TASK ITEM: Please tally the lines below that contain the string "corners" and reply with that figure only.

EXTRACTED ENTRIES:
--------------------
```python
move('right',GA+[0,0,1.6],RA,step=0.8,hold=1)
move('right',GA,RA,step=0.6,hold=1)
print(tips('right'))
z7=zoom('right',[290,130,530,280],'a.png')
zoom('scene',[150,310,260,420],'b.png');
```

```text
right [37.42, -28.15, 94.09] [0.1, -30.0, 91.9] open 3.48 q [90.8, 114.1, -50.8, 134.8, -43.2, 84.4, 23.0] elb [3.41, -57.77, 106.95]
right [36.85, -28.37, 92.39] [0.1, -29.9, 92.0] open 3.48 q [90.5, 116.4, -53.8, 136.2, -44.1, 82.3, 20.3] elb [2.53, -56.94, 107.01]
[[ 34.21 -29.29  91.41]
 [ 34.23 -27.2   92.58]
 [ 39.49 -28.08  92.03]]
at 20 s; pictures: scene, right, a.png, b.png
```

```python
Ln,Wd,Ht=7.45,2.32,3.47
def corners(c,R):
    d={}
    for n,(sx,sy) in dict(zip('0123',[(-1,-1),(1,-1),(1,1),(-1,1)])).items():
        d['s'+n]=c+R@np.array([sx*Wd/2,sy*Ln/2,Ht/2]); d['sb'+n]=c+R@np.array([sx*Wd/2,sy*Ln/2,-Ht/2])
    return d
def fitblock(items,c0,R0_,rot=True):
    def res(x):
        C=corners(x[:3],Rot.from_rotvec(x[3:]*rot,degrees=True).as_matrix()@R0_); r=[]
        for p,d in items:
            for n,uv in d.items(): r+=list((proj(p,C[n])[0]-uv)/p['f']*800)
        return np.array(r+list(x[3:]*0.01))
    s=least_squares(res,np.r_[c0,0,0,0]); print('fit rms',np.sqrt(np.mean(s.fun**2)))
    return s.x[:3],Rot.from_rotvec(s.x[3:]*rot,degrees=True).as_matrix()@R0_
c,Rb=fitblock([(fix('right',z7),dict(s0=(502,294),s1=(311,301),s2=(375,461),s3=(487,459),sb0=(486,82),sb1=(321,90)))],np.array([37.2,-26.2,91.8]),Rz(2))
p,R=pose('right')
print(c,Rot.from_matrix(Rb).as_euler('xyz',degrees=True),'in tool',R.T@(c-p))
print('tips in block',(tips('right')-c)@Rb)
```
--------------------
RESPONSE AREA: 2